What Can You Hold Back On?

The blogosphere is currently twisting its knickers over the legitimacy and consequences of Google’s apparently imminent $250m purchase of Twitter. Whichever way you look at it, Twitter is a remarkable web 2.0 phenomenon.

I’ve been in a room of highly intelligent businesspeople who reached levels of hysteria their day job could only dream of when debating Twitter. Opinions rapidly polarised. To some it was an essential business and communications tool uniquely engaging and creating a true partnership between vendor and client, to others it was the moronic time stealing pursuit of nonsense with no value or depth and completely bereft of a profit making business model. Amazing.

One angle I take a sales note of, is that the pair of perhaps soon-to-be wildly wealthy founders have, in fact, got significant form in this arena. In 2003, they sold their previous venture. At the time, it went for an undisclosed fee, widely rumoured to be a hefty 8-figure sum. And would you know it, they also sold back then to Google.
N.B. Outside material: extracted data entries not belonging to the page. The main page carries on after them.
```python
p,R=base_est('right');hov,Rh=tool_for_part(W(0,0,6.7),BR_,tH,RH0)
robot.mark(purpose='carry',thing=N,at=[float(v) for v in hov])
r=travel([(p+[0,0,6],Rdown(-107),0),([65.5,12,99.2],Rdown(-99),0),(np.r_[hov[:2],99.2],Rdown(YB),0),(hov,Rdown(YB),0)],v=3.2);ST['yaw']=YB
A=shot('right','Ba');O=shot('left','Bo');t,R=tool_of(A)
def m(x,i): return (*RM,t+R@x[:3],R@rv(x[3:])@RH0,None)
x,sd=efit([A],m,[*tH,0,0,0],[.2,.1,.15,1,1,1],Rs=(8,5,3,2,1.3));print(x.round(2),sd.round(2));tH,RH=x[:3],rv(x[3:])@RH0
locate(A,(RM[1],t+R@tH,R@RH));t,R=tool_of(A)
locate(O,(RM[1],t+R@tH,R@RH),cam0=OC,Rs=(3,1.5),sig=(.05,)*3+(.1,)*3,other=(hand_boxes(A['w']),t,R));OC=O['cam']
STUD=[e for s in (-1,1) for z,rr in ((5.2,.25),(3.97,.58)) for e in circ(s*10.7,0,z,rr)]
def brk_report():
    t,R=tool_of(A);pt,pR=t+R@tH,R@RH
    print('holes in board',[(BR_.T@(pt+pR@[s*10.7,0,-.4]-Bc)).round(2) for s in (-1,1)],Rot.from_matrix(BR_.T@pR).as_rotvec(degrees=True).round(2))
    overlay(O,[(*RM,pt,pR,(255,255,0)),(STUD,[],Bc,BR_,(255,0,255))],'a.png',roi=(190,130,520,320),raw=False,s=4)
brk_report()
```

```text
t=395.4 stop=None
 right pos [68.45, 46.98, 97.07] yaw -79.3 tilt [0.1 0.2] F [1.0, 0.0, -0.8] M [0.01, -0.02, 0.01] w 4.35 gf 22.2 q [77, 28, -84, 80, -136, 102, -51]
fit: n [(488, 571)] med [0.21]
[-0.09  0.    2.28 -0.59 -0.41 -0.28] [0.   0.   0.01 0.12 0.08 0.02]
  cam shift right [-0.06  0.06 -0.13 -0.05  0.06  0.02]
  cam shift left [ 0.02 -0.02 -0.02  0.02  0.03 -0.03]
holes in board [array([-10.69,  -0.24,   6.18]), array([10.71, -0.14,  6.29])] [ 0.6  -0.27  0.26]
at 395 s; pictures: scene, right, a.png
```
The product they exited was Blogger. One of a handful of free-to-use blogging platforms. You can see how simple an extension of that premise Twitter was.

Consequently, I find it hard to imagine that when they made their first millions, Twitter wasn’t already at least a twinkle in their eye.

If this scenario is true, then how brilliant of them to keep it to themselves. I can imagine the Google due diligence. “What else have you on the drawing board, in development, about to work on next?”

One problem of a selling mentality is that you’re often tempted to talk about futures. In software we used to call this “vapourware”. Yet they can easily derail a sale. Decision criteria can quickly skew away from your strengths as a result. Sometimes the most powerful info in your armoury is that which you hold back on, even conceal for good.